Elder Care

27 Jan

Dear LetterBalm: My husband and I are retired and have lived in our neighborhood for almost 40 years. Our kids are grown and married. We’re having some issues with our elderly neighbor next door. He’s 92 and has lived alone since last year, when his wife became too ill for him to care for her. He’s her second husband, so her children put her into a nursing home some distance from our town. Left to himself, he’s constantly around us, knocking on our door, looking for us in our garden, tapping at the windows, asking where we’re going. We can’t sit outside for a minute. He has two children of his own who don’t visit. We think he needs help, but how much of this is the responsibility of his neighbors? What do we say to his children?

–Hiding in Our House

How callous that your neighbor’s stepchildren would separate a 92-year-old man from his wife and leave him on his own. He’s not close to his own children for reasons you cannot know, but of course your neighbor needs help, and it looks like it’s up to you to try to put things right.

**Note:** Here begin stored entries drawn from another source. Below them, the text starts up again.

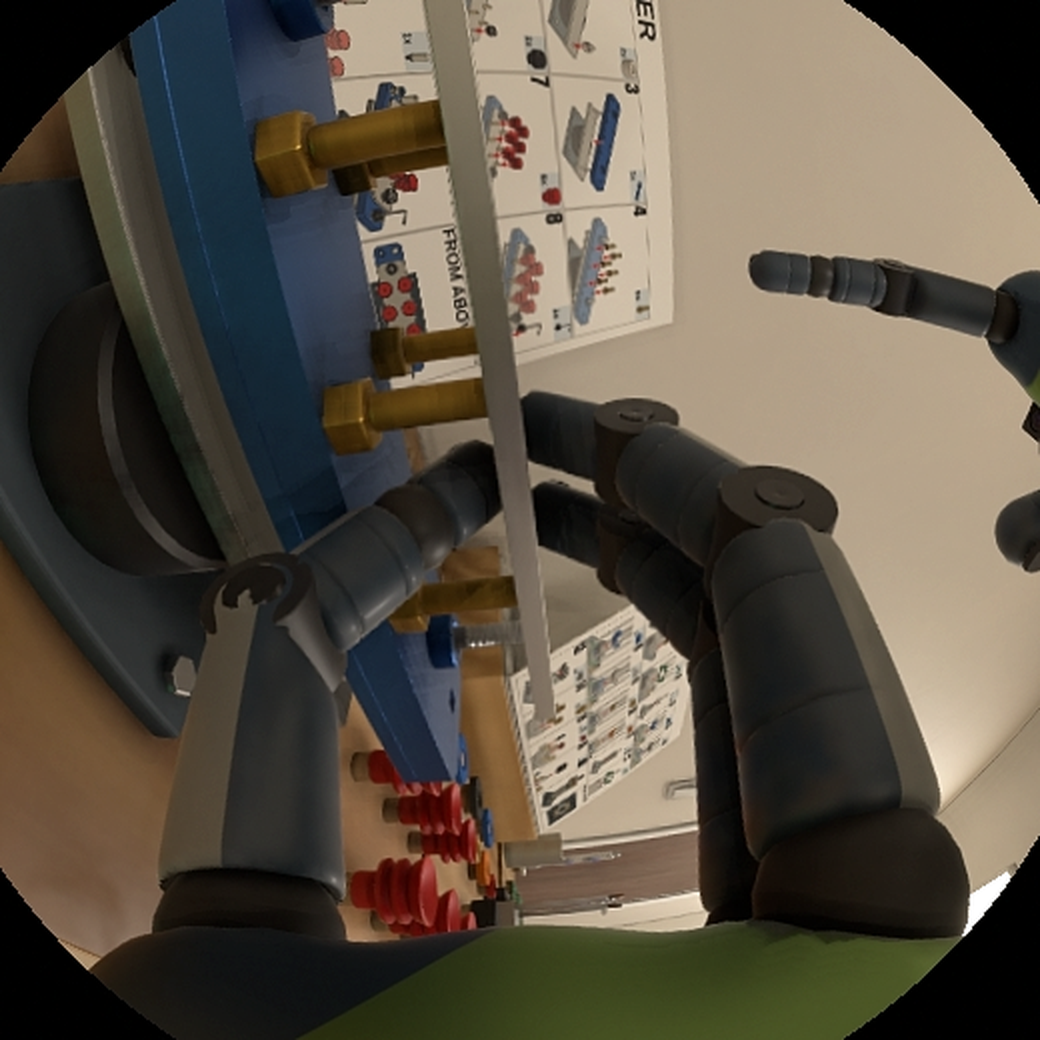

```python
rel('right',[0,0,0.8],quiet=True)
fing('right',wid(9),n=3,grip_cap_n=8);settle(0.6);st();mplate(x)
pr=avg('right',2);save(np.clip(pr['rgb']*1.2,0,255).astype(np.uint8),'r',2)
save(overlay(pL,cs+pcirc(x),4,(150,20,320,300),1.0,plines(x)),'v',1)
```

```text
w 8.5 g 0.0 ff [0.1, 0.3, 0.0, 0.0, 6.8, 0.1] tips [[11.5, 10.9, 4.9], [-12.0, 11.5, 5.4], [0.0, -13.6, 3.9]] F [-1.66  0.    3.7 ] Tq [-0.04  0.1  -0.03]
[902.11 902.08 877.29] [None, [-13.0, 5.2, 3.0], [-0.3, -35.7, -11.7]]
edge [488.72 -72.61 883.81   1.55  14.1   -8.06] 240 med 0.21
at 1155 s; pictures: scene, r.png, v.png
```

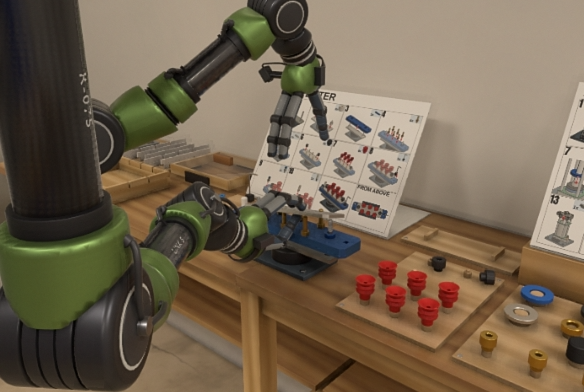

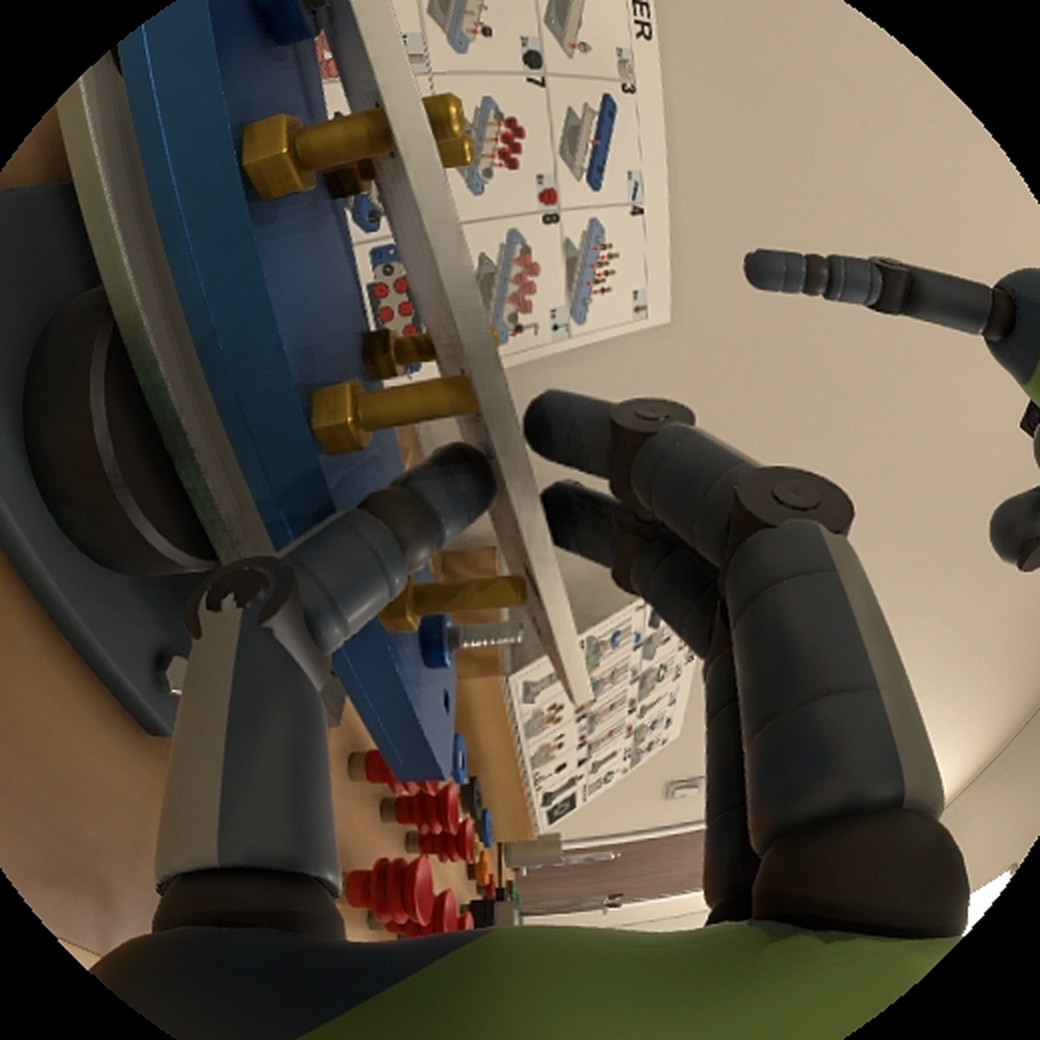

He’s in advanced old age, he’s probably lonely and missing his wife, and he may be in the throes of physical pain, confusion or both. Who knows what his living conditions are like or even if he’s eating regularly. Ms. L.B. advises that if you don’t have his children’s phone numbers, you and your husband invite yourself over and chat with your neighbor about his children and family. Gently elicit the contact information you need, asking permission to search his home for it if necessary. When you call his kids, keep cool and don’t accuse. Your goal is to alert his family to get him safely into some kind of care, either in his home or a facility:

John and Mary, we’re Linda and Bill Smith, your father’s next-door neighbors. We’re calling because we’re very concerned about him. We’re not sure if you know, but last summer, his wife Midge became too ill for your dad to care for her properly. Her children decided to relocate her and put her in a nursing home some distance from here. Since then, George has been wandering the neighborhood, knocking on windows, knocking on our door, looking for attention. Clearly, he’s in some mental and physical distress. We stopped in yesterday, and the condition of his house is alarming. We don’t know if George is eating regularly, and the place is dirty and unheated. This is an emergency situation – can we count on your immediate attention? If you feel you can’t take care of this right away, we’ll be calling Adult Protective Services. We’ll provide them with your contact information, and we’ll keep on this.